A new and innovative laboratory technique, published this week in Nature Communications, will radically improve the way scientists can study liver-stage malaria outside the human body (in vitro). A team of USF researchers, in collaboration with groups from the Walter Reed Army Institute of Research International Laboratory in Thailand, the University of Georgia and others, developed a process to culture human liver cells, called hepatocytes, and more efficiently infect them with the malaria parasite. The technique allows researchers to overcome major resource limitations to study this parasite stage and more rapidly discover new therapies in the fight against malaria.
“This is one of the last frontiers of malaria research and it’s become critically important because this is the place where the infection starts in the human body,” said Dr. John Adams, a USF distinguished professor in the University of South Florida College of Public Health and the lead researcher on the project.

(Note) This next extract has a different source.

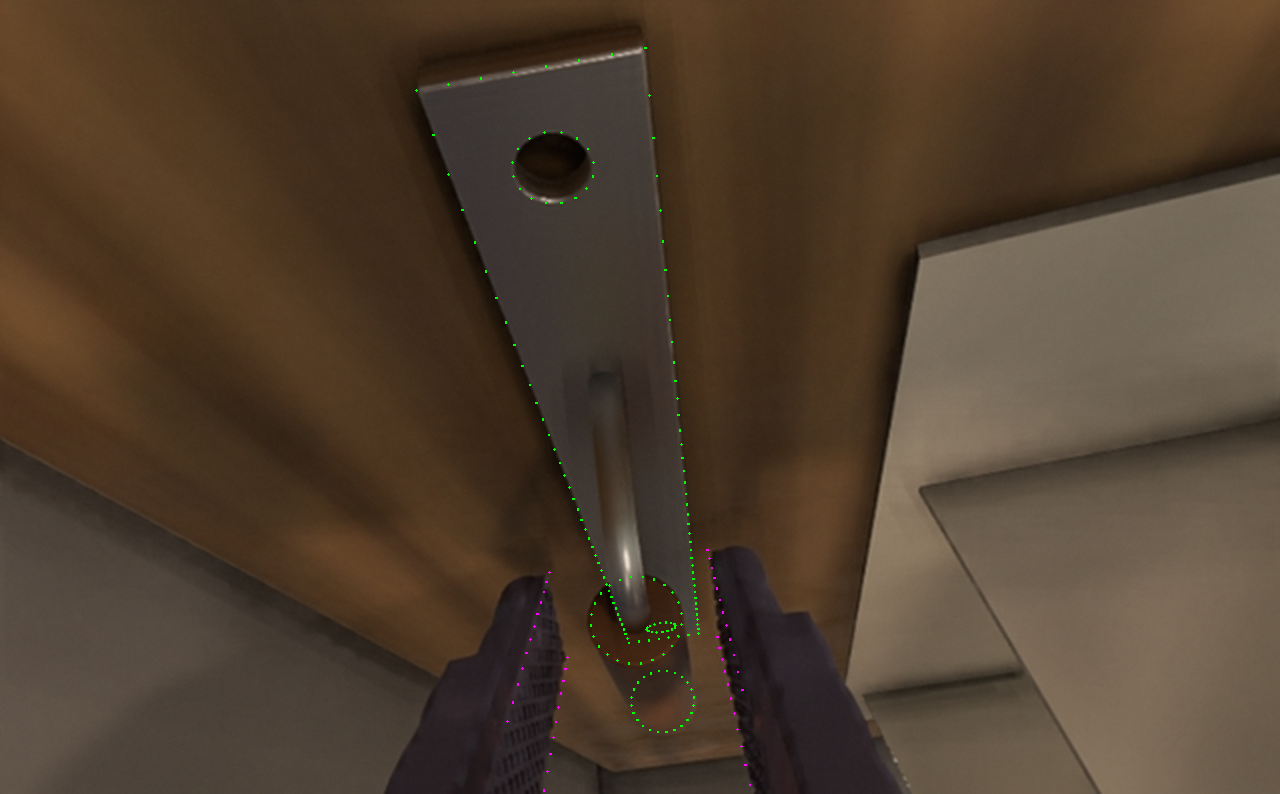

Nearly half of the world’s population is at risk of contracting malaria. In 2016, the parasite infected an estimated 216 million people, causing nearly half a million deaths.
Malaria, most severe in sub-Saharan Africa and South Asia, is one of the worst global health burdens. Humans are infected through contact with parasite-laden mosquitos and once bitten, the parasite enters the circulatory system and goes directly to liver to infect hepatocytes. When inside these cells, the parasite can lay dormant for a period of time or immediately move into the blood-stage. While it’s the blood-stage that causes the clinical disease, the earlier liver stage is a critical bottleneck in the early infection process and provides an opportunity for significant advancement in both drug and vaccine development to prevent malaria.

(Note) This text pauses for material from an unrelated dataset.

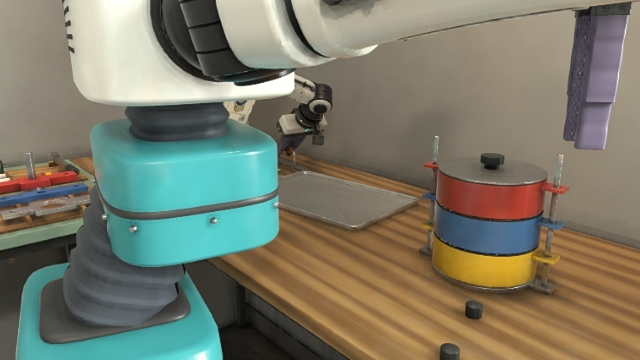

“Almost all of the current strategies are focused the blood-stage of malaria – after the person has already become infected. But, in order to eradicate this disease, you need to block the cycle of reinfection and the most efficient way to do that is by blocking the parasite from coming into the person,” Dr. Adams said. “This has not been possible previously because the methods of studying the liver stage have just not been there. Our technique makes that work possible.”
The current liver-stage treatment was developed in the 1950s and is very toxic for some patients, according to Dr. Adams. Researchers say this new technique represents a fundamental breakthrough in the fight against malaria by allowing new liver stage therapies to be explored.
Dr. Alison Roth, a researcher at USF and lead co-author of the article, says the new method, which can be used to study the two most prominent types of the malaria parasite, P. falciparum and P. vivax, uses standard format 384-well plates, allowing scientists to scale up their discovery process with existing high throughput screening technologies and screen preclinical drugs and vaccines more quickly. Using the 384-well format, researchers surpassed the current liver stage in vitro methods by improving long-term cultivation of primary human hepatocytes and enhancing parasite development rates. The technique, while very innovative and more efficient, is actually much simpler than current methods, allowing researchers around the world the chance to employ it in their work.
“Some of the other methods for researching liver stage malaria are very expensive with large biomaterial requirements. Our method reduces the cost and biomaterials, which makes it much more accessible,” Dr. Roth said. “It’s exciting to know that the model we’ve developed can be easily adapted to other labs and even used in endemic countries.”
USF researchers have already begun using their new method in their USF lab and with their Walter Reed collaborators to evaluate new drugs and validate new vaccines. Dr. Roth says they’re working to develop vaccines to prevent the parasite from infecting hepatocytes and also hope to develop drugs to kill the parasite after it’s entered the human body. It’s a breakthrough developed at USF that will have an impact around the world, and one day, save lives.